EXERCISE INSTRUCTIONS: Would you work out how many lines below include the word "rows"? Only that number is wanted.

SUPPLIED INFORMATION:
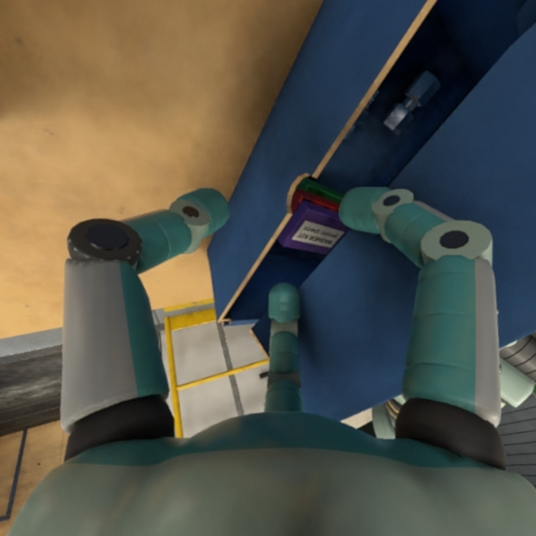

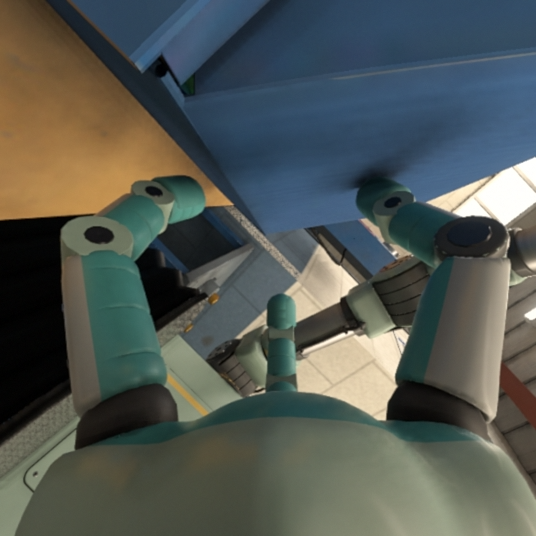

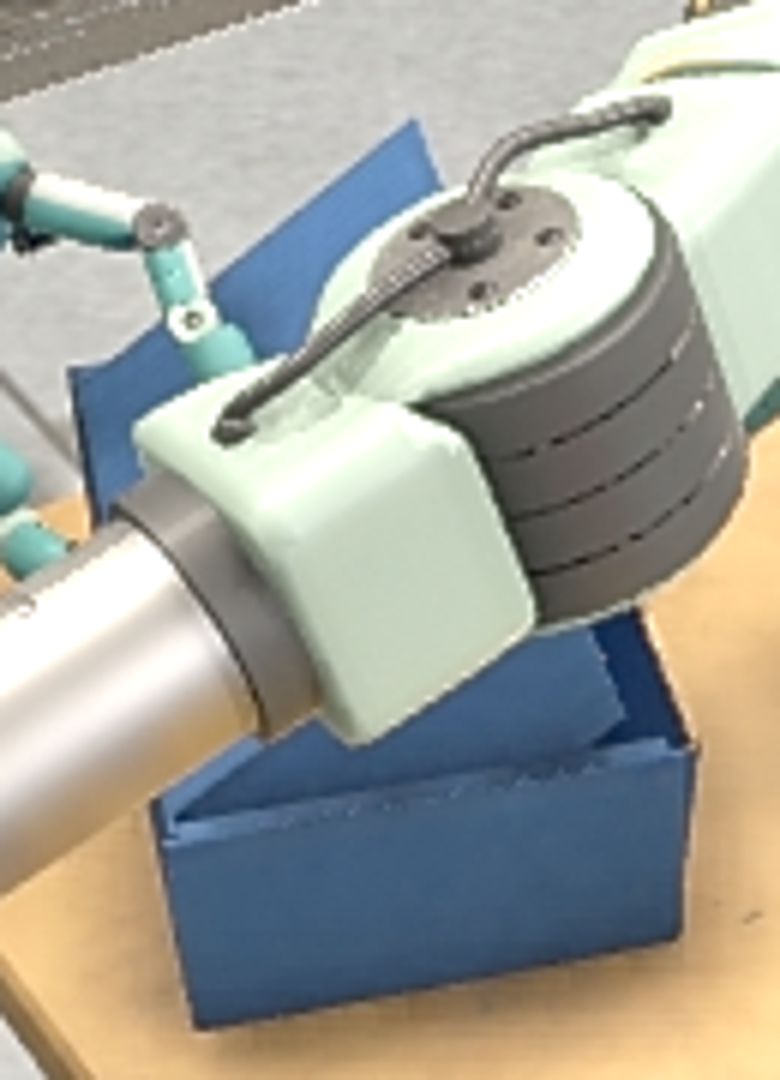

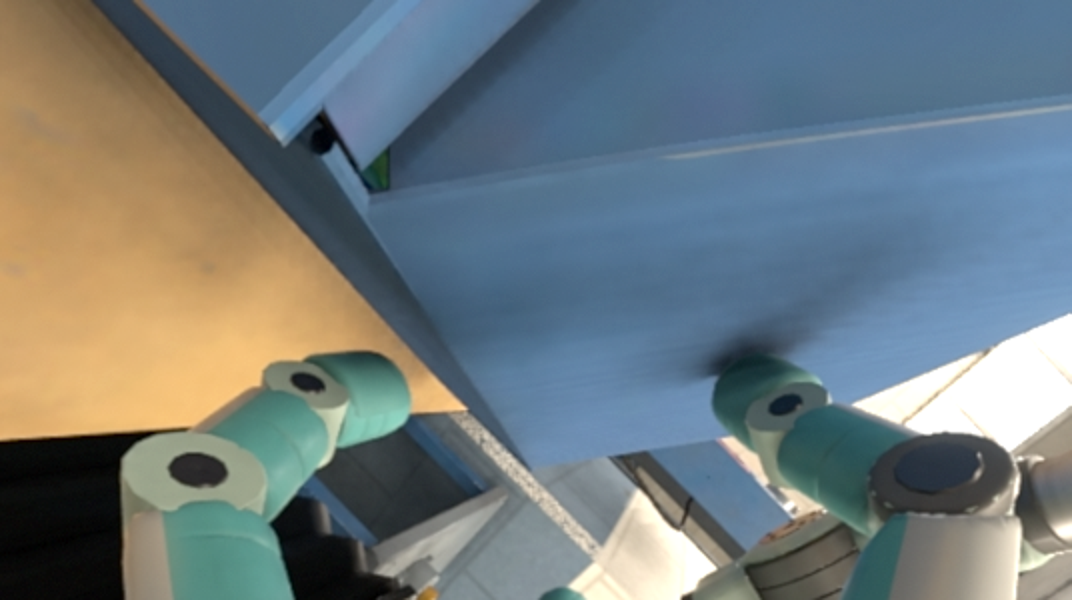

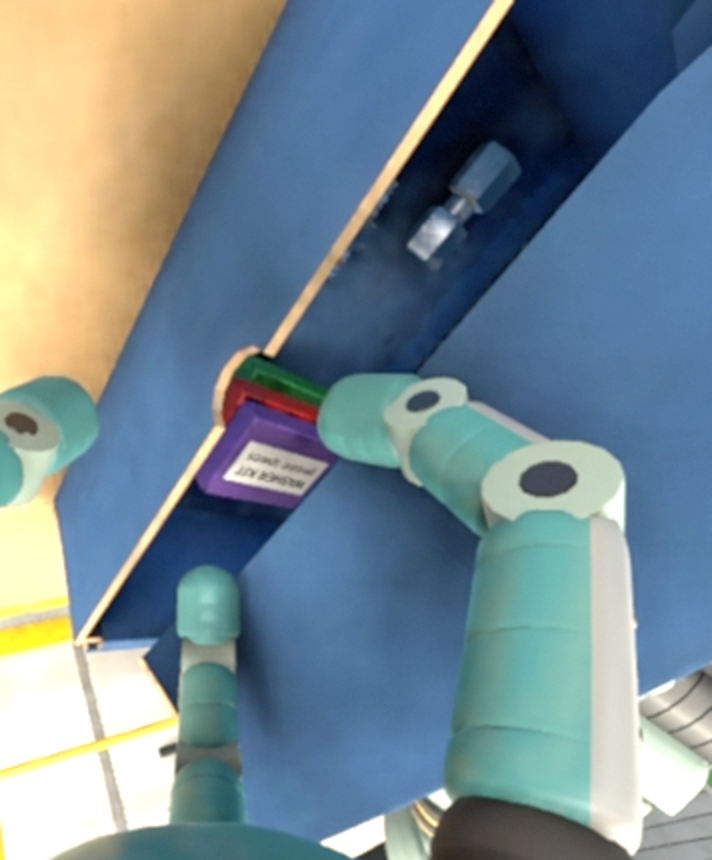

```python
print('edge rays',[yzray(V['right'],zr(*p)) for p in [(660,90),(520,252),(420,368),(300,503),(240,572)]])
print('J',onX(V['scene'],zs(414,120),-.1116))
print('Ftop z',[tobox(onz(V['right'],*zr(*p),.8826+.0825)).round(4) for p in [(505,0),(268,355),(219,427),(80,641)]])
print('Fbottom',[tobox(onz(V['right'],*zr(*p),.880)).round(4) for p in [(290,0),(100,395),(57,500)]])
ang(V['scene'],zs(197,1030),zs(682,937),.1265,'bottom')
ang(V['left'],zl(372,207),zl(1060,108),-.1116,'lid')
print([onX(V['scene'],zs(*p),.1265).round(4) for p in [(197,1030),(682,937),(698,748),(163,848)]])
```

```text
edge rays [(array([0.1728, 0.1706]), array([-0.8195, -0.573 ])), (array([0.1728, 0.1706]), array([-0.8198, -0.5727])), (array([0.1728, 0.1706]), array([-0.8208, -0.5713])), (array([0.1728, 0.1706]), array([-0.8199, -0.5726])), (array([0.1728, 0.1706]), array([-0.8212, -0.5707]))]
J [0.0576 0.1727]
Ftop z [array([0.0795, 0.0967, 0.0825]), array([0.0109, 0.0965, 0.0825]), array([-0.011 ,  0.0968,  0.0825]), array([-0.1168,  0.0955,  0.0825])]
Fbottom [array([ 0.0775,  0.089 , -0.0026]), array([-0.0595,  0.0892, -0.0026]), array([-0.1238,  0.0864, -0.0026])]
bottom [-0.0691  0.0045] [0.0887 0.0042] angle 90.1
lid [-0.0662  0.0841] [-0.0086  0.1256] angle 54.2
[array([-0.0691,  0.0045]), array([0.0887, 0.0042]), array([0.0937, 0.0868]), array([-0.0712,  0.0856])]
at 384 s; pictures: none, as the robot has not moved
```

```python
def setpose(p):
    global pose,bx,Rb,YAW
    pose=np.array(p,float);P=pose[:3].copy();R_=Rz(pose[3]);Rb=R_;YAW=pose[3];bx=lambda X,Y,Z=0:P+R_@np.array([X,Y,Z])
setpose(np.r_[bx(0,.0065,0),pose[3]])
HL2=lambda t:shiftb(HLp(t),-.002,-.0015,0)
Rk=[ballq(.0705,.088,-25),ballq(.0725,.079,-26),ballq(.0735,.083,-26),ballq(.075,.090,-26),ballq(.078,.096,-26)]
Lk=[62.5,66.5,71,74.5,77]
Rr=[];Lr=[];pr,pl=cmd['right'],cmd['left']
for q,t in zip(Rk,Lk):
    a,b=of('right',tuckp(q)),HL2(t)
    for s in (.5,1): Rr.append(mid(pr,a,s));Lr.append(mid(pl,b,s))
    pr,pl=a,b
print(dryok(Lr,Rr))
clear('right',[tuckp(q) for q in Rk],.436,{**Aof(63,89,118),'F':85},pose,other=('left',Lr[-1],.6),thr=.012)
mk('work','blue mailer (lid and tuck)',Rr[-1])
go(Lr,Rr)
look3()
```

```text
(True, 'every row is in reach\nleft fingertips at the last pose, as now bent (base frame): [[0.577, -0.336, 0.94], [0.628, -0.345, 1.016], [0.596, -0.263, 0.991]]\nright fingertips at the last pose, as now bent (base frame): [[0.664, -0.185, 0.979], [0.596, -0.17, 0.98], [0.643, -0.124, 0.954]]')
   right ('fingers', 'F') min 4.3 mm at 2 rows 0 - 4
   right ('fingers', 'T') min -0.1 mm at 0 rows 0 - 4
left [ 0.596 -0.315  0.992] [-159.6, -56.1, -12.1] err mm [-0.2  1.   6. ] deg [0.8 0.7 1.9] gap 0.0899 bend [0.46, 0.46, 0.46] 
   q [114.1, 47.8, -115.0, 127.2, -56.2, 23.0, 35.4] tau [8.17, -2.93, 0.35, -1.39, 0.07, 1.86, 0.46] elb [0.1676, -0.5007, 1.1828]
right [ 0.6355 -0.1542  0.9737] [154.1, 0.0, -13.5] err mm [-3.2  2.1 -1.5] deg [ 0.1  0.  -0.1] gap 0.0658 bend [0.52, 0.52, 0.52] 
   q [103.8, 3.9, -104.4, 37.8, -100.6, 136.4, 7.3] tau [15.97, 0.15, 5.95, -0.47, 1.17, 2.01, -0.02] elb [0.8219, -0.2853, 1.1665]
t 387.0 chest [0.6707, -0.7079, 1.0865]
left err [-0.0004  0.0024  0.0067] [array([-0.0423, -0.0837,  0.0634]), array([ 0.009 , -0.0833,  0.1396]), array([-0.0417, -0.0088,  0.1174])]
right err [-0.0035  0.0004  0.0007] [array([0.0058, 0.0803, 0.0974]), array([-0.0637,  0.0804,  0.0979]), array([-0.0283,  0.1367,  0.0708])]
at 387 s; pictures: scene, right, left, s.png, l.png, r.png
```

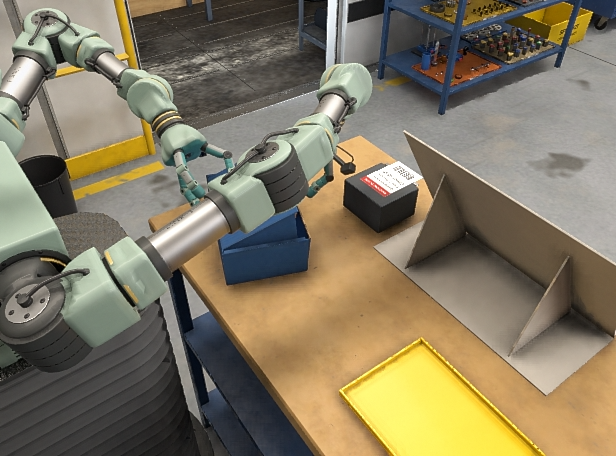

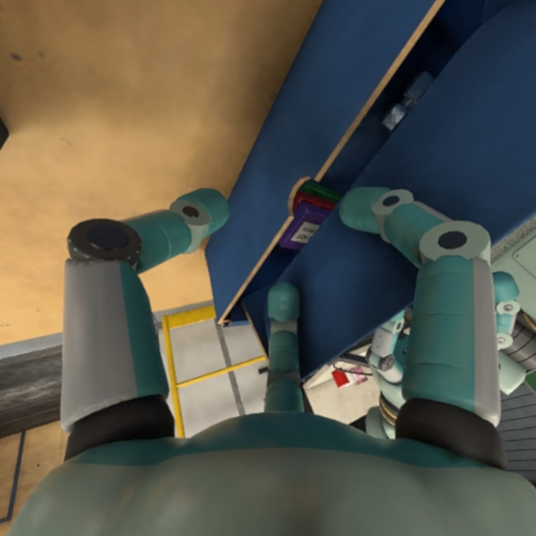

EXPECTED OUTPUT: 2